Nós debochamos de quem faz perguntas simples ou básicas, demonstrando realmente querer aprender, como debocharam da Anitta nesse caso recente que citei no começo. Preferimos fingir que sabemos quando nós não sabemos de nada. Ninguém tem coragem de ser a criança na fábula de Hans Christian Andersen, A roupa nova do Rei. Sim, muitas vezes a dúvida de um é a mesma dúvida dos outros e ninguém se manifesta.
Há dias em que abro o Twitter e só vejo gente sabe tudo na timeline, parece que não há um ignorante sequer. A soberba é tamanha que há brasileiros que ousam ensinar Cristianismo ao Papa e coisas do tipo.
O ensino nos colégios de alto padrão apenas treinam alunos para o formato das provas dos vestibulares. Ensino Médio e Ensino Superior ainda reproduzem esse modelo de “decoreba” do material didático, que estimulam muito pouco o raciocínio crítico. Ainda temos muito o que aprender.
Enquanto isso, pessoas que fazem perguntas sinceras e que querem aprender são desrespeitadas. Vejam, a Anitta não chegou na live se achando, sendo grosseira e impedindo que a Gabriela falasse (como fazem muitos entrevistadores e apresentadores famosos). Ela ouviu atentamente o que a Gabriela tinha a ensinar, interrompendo-a apenas quando tinha alguma dúvida ou colocação pertinente. Mesmo no formato live, foi possível notar o interesse e a atenção da cantora. Anitta foi educada e humilde e ainda assim foi motivo de deboche de muitas pessoas. Um comportamento desses tinha que ser copiado.

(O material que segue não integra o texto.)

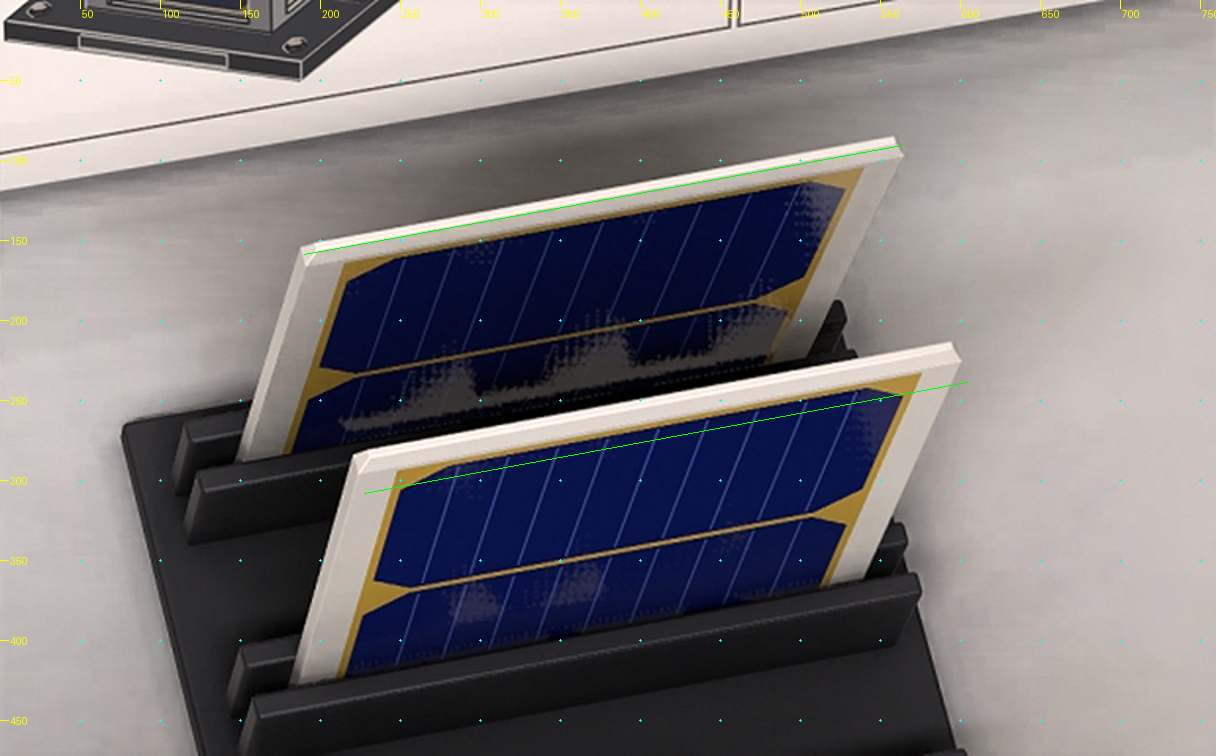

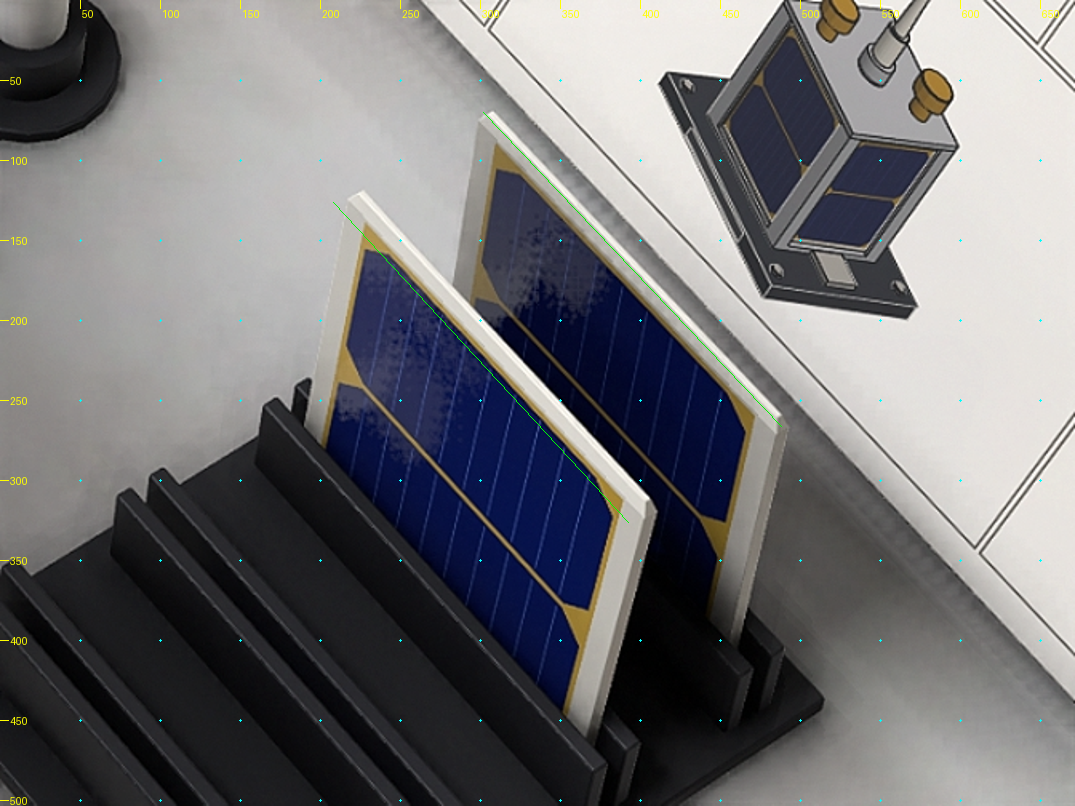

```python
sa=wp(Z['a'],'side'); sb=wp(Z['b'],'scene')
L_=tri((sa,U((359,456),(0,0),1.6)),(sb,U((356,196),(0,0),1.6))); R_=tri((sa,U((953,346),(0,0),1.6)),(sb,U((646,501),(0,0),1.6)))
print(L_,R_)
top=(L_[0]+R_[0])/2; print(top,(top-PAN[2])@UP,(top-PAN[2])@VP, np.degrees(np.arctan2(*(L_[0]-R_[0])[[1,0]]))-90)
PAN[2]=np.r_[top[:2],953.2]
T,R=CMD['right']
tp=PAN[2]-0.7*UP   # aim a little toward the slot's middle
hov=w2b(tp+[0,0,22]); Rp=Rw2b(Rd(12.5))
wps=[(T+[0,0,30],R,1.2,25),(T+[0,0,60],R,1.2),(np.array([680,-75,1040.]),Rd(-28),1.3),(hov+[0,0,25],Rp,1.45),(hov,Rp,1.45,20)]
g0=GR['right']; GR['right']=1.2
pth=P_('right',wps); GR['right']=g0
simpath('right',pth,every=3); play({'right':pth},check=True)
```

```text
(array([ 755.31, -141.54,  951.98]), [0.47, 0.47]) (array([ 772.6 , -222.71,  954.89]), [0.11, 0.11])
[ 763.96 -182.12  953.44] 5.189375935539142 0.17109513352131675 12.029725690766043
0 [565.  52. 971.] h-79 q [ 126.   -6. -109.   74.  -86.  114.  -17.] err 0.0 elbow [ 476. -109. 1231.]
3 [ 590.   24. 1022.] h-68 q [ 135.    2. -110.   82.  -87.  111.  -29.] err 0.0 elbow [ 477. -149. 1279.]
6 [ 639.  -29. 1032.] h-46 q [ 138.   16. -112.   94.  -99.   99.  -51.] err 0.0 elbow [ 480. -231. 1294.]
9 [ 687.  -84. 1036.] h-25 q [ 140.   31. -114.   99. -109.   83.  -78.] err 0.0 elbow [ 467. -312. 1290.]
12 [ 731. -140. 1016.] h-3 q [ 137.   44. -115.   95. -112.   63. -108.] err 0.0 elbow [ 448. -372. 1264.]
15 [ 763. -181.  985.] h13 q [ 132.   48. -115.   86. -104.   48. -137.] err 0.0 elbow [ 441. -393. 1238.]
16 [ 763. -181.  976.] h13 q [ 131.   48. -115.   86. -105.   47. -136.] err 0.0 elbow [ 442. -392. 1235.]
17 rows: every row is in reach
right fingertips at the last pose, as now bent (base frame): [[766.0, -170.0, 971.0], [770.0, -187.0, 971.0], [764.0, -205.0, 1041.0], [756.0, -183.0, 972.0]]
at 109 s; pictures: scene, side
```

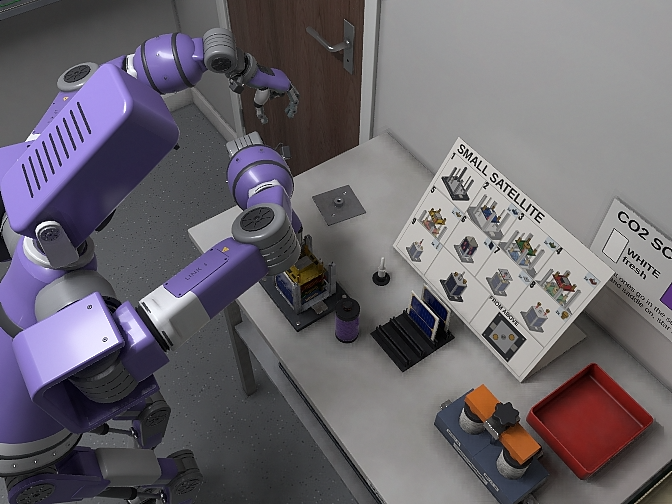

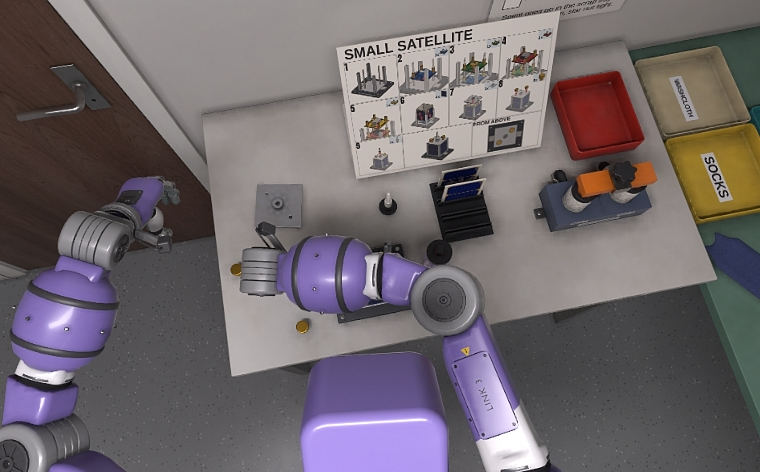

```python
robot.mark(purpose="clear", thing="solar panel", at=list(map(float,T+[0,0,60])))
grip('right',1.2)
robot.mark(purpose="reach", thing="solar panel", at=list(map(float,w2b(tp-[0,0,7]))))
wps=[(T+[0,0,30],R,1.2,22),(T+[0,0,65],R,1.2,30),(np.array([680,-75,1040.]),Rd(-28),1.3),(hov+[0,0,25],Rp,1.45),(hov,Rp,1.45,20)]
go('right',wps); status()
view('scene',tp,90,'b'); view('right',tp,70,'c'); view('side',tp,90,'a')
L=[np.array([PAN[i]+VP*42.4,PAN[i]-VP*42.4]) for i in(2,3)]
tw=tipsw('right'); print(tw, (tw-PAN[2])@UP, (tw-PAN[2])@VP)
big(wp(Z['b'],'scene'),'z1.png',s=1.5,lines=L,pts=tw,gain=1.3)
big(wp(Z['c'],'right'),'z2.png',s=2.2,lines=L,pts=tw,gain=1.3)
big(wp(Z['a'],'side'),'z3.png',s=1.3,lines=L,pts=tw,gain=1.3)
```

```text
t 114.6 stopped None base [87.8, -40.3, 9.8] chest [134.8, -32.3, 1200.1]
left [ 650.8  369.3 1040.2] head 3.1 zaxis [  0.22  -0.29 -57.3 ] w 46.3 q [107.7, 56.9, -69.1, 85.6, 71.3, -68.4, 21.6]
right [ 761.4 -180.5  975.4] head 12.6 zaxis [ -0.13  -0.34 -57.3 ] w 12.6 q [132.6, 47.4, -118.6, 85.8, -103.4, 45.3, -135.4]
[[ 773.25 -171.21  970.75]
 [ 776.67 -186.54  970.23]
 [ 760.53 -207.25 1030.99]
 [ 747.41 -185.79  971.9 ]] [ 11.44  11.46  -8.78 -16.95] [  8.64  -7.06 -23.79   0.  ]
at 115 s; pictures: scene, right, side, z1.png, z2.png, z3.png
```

Parabéns, Anitta. Apesar desses comentários maldosos, tenho certeza que você incentivou outras pessoas a aprenderem. Por mais lives desse tipo, onde um artista usa sua fama e notoriedade para ensinar.
***
Créditos da foto: Photo by Camylla Battani on Unsplash
Gostaria também de agradecer ao Caio Gomes, O Físico Turista, por compartilhar o texto do Feynman com suas observações sobre os alunos brasileiros que menciono no post.

Desta vez, desculpe-me.
Você cometeu, como muitos, o erro da utilização do termo fascista.
O fascismo é um regime onde o estado é tudo. No Brasil atual, desde o milênio passado, não temos o estado como tudo e nada fora do estado.
Mas não se preocupe, é um erro comum. E nessa época de polarização temos a visão de que ou você é comunista ou é fascista, não existindo meios termos.
E como dizia um professor: “as perguntas são grátis. E se não tiverem eu tenho várias que estarão na prova.”
Nemo
o chaaaaato
Entendo que o termo tem endereço certo na História (local e período). E não quero fomentar essa polarização, ainda mais porque muita gente sequer compreende a origem desse termo. A questão é: como você sugeriria que eu escrevesse isso? Naturalmente você compreendeu o que quero dizer com mentalidade fascista. Mentalidade conservadora? Acho que se eu dissesse isso estaria criando um problema e não estaria explicando nada. Vou pensar com carinho nesse trecho.